Carriers sailing through Chinese New Year amid container shortage crisis
Factory closures for the holidays typically prompt blank sailings from container lines trying to manage the lull in demand following the spike before Chinese New Year.
However, canceled sailings this year are most likely to result from delayed ships, rather than carrier capacity management. Also, carriers are desperately trying to get their vessel rotations back in order which will trigger further schedule adjustments.
“Chinese New Year on February 12 will be very different to other years as carriers are not implementing their usual blank sailings programs in the weeks following Chinese New Year,” said Dominique von Orelli, Global Head, Ocean Freight, DHL Global Forwarding, in DHL’s February Ocean Freight Market Update.
“They will need to keep their vessels moving, especially to the U.S. and Europe, where empty 40ft containers are piling up. In comparison, Asia is grappling with a shortage,” he added.
Ocean contract and spot rates on most trades were at record or near-record levels at the start of February. They have been spurred on by heavy demand, port congestion, trucking shortages, and acute equipment imbalances.
According to the World Container Index assessed by shipping consultancy Drewry, spot freight rates were significantly higher on the Shanghai-Rotterdam, Shanghai-Genoa and Shanghai-Los Angeles trades compared to a year earlier.
Regulators on high alert
The unexpected surge in demand from the second quarter of 2020, due to the dramatic rise in e-commerce sales, and restocking in Europe and the U.S., caught carriers and stakeholders off guard. This has led to further supply chain stresses in early 2021.
Moreover, pandemic working restrictions on port, trucking and warehousing personnel constrained their ability to respond effectively, which slowed turnaround times for vessels and equipment.

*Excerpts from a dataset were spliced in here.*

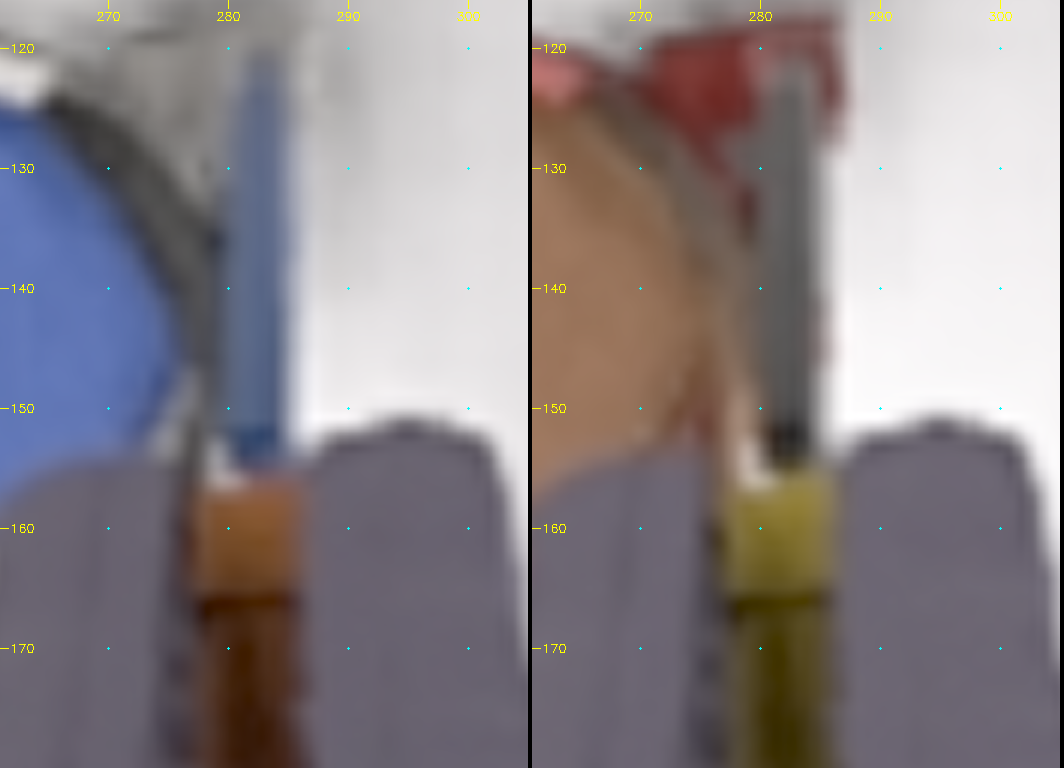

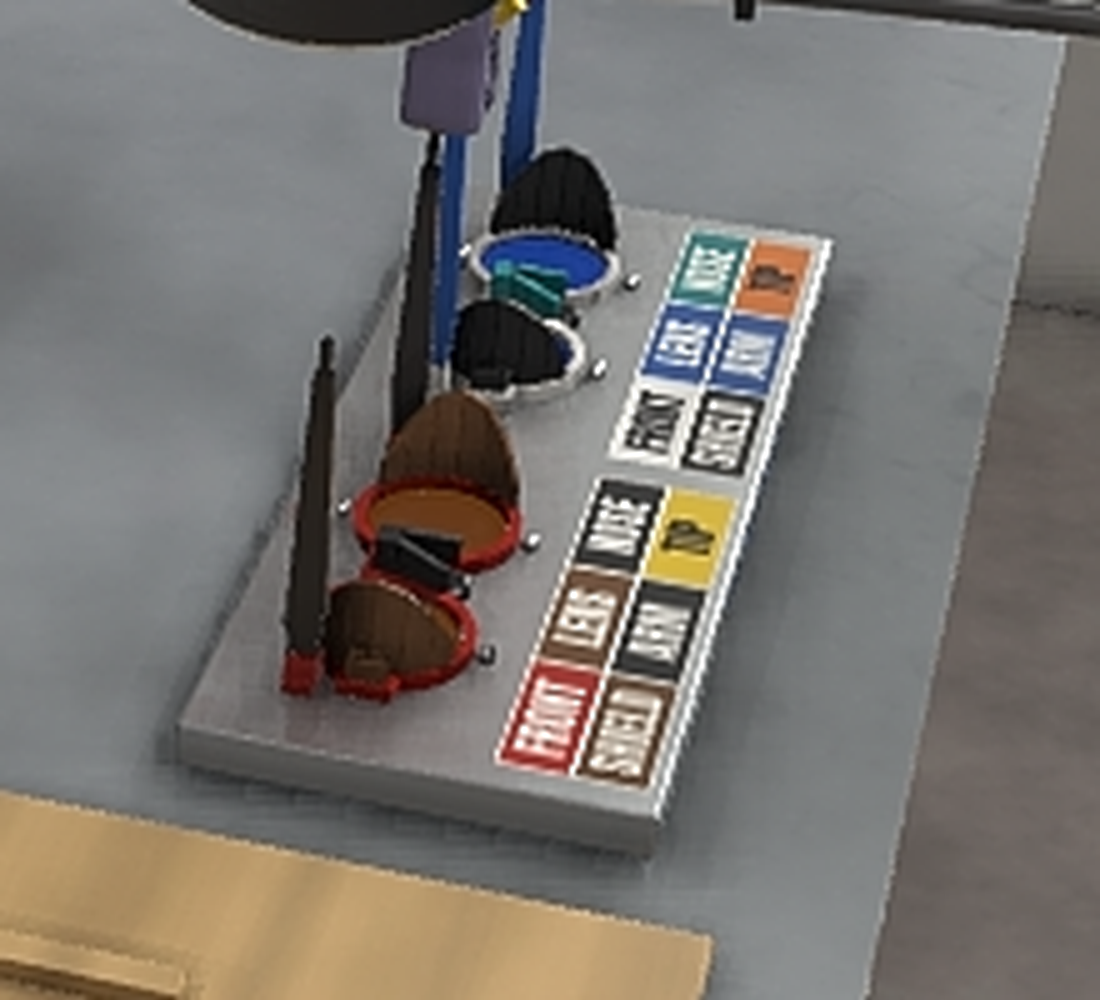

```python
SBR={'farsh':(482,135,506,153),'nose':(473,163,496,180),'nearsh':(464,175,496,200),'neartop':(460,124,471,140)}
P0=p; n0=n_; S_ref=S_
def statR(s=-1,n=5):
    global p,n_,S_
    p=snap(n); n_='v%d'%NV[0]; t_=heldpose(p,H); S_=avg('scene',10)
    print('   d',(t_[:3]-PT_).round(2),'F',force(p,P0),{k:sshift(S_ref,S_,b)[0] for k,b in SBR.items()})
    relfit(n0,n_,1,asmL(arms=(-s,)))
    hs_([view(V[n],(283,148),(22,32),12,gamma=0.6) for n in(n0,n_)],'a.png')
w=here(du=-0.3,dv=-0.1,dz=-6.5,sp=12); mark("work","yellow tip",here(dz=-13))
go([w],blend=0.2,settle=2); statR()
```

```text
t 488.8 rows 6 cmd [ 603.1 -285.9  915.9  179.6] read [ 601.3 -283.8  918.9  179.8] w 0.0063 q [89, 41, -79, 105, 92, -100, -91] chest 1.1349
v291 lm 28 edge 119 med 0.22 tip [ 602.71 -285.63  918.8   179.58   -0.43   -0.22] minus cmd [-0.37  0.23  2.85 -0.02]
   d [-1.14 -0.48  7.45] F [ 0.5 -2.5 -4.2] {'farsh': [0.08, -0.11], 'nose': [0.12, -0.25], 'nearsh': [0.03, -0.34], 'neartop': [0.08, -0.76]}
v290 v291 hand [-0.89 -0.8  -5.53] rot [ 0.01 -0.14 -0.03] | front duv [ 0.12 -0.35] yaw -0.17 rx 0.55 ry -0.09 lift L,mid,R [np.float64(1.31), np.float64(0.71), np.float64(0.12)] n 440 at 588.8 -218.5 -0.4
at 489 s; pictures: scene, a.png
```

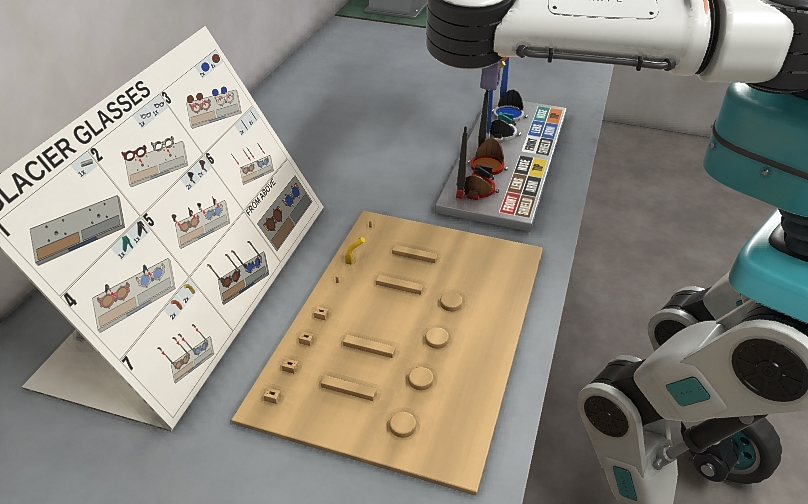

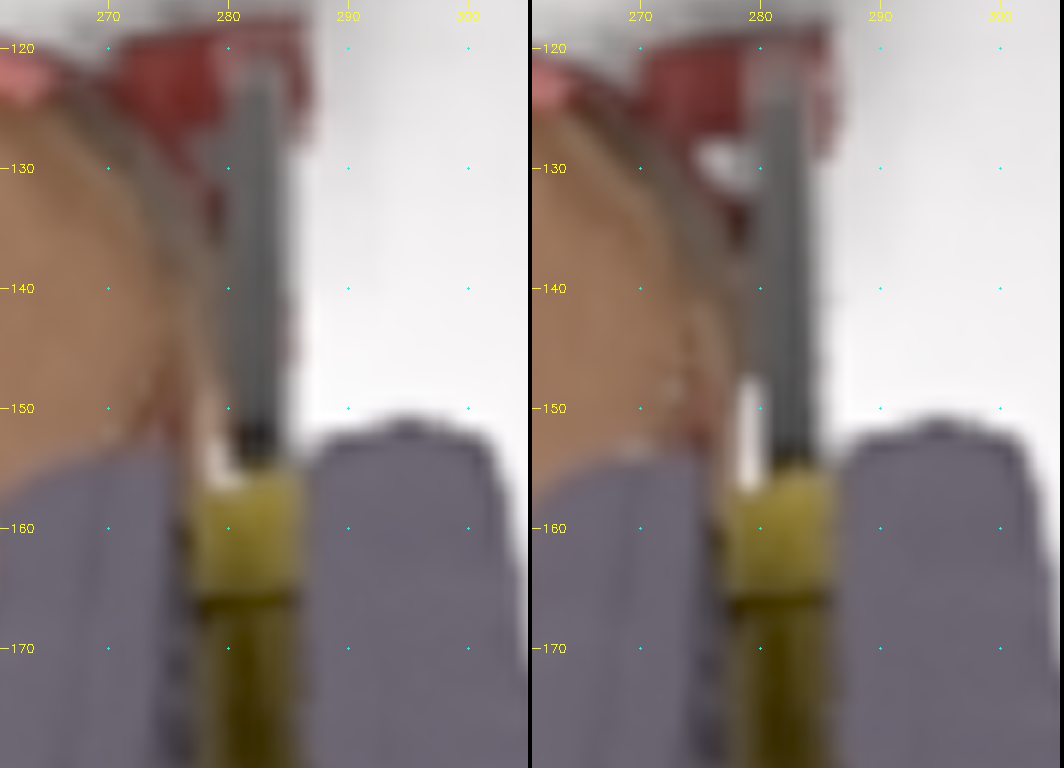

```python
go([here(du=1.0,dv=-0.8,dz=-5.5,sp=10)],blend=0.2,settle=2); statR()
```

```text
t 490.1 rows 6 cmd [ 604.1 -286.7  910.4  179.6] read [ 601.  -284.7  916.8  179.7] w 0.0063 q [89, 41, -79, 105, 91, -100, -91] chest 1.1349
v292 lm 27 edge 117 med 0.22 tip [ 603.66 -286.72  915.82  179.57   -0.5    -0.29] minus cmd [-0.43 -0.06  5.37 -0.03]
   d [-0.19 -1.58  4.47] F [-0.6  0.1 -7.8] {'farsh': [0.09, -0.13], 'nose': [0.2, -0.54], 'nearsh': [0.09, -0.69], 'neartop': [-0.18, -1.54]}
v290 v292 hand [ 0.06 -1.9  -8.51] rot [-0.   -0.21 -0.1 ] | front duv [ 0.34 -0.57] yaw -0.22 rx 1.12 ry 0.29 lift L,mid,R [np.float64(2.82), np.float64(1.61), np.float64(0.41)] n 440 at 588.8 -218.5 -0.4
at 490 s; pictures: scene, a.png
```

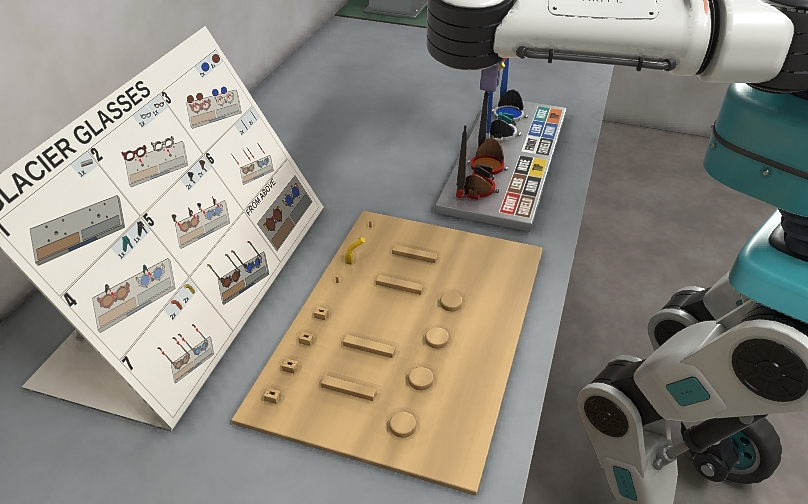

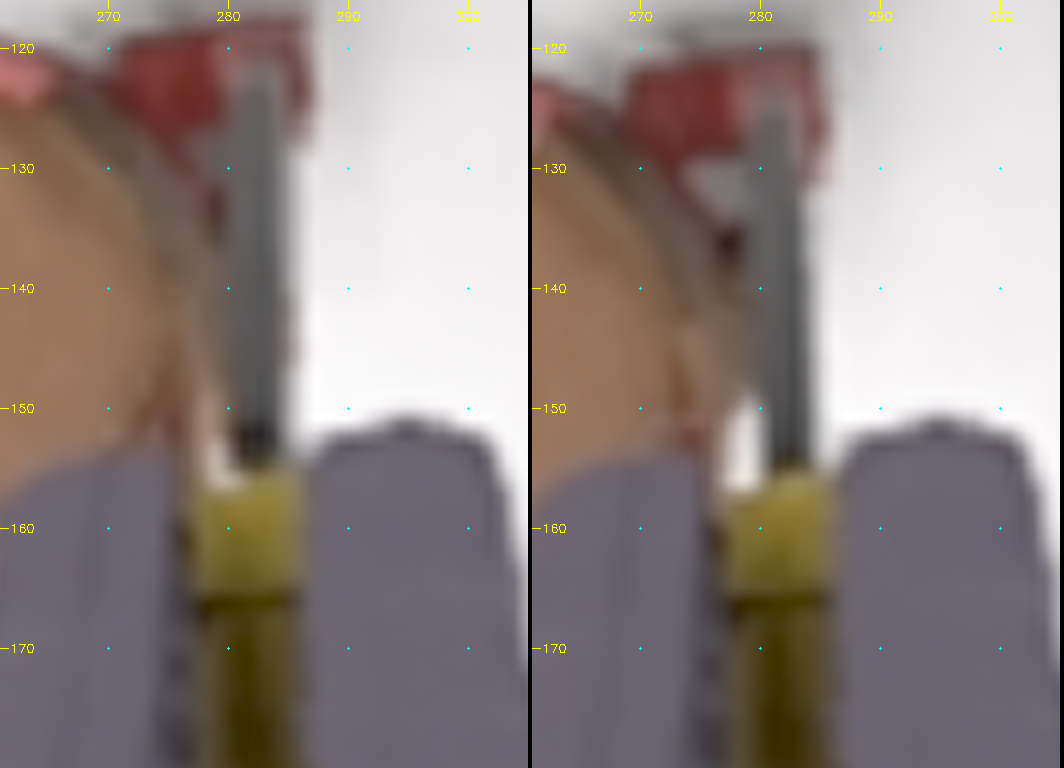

Following previous warnings about the unhealthy nature of the trans-Pacific trade last year, China’s Transport Ministry said in January that it would investigate whether carriers had been performing rate reporting duties correctly. The ministry has urged them to stabilize freight rates and address container and capacity shortages.
Meanwhile, the European forwarders association CLECAT and the European Shippers’ Council called for action from the European Commission to address “outrageous price hikes”, “frequent rollovers” and “late delivery” by carriers.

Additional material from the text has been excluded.